Es más, tres días antes de que lo arrestaran me pidió permiso de viajar en mi
casa y me contó su fracaso con María, y hubo instantes en los que creí que él
parecía darse cuenta y que cambiaría, pero al final se había aposentado en su
terquedad disfrazada de seguridad en sí mismo, se había hundido en sus
reflexiones circulares, textuales círculos viciosos, y terminó mirándome con
desconfianza, más bien con repulsión, pues para entonces yo era un enemigo por
el solo y simple hecho de que escuché sus confidencias… Al final quería huir de mi
presencia, y eso que yo nunca dije nada, lo escuché solamente, sin juzgarlo… Aun
después no lo juzgué, sólo traté de analizar objetivamente su situación puesto que,
en cierto sentido, me había hecho parte de ella al referirme sus andanzas por los
Hades… Entonces no pude dejar de considerar que él había optado abiertamente
por la supuesta-vida-fácil y que yo, en cambio, había elegido la vía longissima, el
camino árido y la velocidad natural; me había resignado a no tener dinero en
abundancia —las más de las veces ni siquiera el suficiente— y a malvivir con las
traducciones y las correcciones a cambio de poder entregarme a «mi vocación
artística»…
Ernesto juraba que yo vivía en la enajenación, que mi camino árido era el
verdadero círculo vicioso, argüía que yo creía tener un fin y que la verdad era que
me hallaba más confundido que nadie, que no había advertido que toda mi vida era
una ilusión —maya, le dicen los hindúes— y que él, en cambio, era humilde pues
reconoció su destino y se había conformado a él, a la «armonía con las fuerzas
cósmicas». Todo eso me hizo reflexionar mucho e incluso me hizo leer temas que
normalmente no habría conocido… Bien, eso se lo agradecía, pero por último me
aseveré que él mentía al proclamar que conocía La Verdadera Realidad, eso era
una mentira, cómo iba a saber él cuál era la verdadera realidad —para él o para mí
— si sus valores éticos habrían naufragado, si de entrada no quería comunicarse
de igual a igual sino que buscaba catequizarme, hablar, hablar, masturbarse
mentalmente, consentirse, consecuentarse…
Por eso, después, cuando supe que finalmente había caído en la cárcel —¡Dios
mío, era de esperarse!— opté por no ir a verlo… Más bien nunca lo decidí…
Simplemente deseché la idea de visitarlo porque estaba seguro de que él iba a
infligirme toda su Gran Cauda de Resentimiento, porque no creí que pudiera
cambiar, tan sólo íbamos a quedar más distanciados… Por eso nunca consideré si
debía de visitarlo o no, mi intuición —y yo creo en la objetividad de la intuición, mis
queridos conductólogos— me decía que no fuera… Entonces sentí cómo palidecía.
Mis manos empezaron a sudar y mi corazón se desquició.

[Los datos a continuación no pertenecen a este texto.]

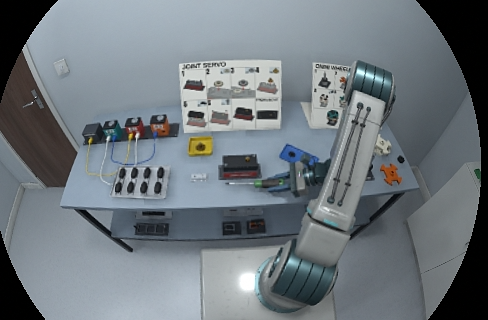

Hasta entonces
comprendí que Raquelita, la pobre Raquelita, quería que la acompañara a la cárcel
porque para ella era decisivo que yo fuese con ella. Iba a meterse en la boca del
peligro, por las razones incomprensibles que fuesen, y requería un apoyo… ¡Cómo
lamenté no haber comprendido todo a tiempo! ¡Qué tristeza tan grande, qué
agitación insensata me devastó! Pero ya no tenía remedio: ni sabía cómo localizar
a Raquelita y ni siquiera disponía de tiempo… Ni modo, no había duda que así
debían de ser las cosas, pues no pierdo la convicción —es lo único que me
preserva la salud mental, además— de que las cosas ocurren como ocurren
porque exactamente así es como deben de ocurrir… No hay más remedio que
ceder a los pasos incomprensibles del destino.